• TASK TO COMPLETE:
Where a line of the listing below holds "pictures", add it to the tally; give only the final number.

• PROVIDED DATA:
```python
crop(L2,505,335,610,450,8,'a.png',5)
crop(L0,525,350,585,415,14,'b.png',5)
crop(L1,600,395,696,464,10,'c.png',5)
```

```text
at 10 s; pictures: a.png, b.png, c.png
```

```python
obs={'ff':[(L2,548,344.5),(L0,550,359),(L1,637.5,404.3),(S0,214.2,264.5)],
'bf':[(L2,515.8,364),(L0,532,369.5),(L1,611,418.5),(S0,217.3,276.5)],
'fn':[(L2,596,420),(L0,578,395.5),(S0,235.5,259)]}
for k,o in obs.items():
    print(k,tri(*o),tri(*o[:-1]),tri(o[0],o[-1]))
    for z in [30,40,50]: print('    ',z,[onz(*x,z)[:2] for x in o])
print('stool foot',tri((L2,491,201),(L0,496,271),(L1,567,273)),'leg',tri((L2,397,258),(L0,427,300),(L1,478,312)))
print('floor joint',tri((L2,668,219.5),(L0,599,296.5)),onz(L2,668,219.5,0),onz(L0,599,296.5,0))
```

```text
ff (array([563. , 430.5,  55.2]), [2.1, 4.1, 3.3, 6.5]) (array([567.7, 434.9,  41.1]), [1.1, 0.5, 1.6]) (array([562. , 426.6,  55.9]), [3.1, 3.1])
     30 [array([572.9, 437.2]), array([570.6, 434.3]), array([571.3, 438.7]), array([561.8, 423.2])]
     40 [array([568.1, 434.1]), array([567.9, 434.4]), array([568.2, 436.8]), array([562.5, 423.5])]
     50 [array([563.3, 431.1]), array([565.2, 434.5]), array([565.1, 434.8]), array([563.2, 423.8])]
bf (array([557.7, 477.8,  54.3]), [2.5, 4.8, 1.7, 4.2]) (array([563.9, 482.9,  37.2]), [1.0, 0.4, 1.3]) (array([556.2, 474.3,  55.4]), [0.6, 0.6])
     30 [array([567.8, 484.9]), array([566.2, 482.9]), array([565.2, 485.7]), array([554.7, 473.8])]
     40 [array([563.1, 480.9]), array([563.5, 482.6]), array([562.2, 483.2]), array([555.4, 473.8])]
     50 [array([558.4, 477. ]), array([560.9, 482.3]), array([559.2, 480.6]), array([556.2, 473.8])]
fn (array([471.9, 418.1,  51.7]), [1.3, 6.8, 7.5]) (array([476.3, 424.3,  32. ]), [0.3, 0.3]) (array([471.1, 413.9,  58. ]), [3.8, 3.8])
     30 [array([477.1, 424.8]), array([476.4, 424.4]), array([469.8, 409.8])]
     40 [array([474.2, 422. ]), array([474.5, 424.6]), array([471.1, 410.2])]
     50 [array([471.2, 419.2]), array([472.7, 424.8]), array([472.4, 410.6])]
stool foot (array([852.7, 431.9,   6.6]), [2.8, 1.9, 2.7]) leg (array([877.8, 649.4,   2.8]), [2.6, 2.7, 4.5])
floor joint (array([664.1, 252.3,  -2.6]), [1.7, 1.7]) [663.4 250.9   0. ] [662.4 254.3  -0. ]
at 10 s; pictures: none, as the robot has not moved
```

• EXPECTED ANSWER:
2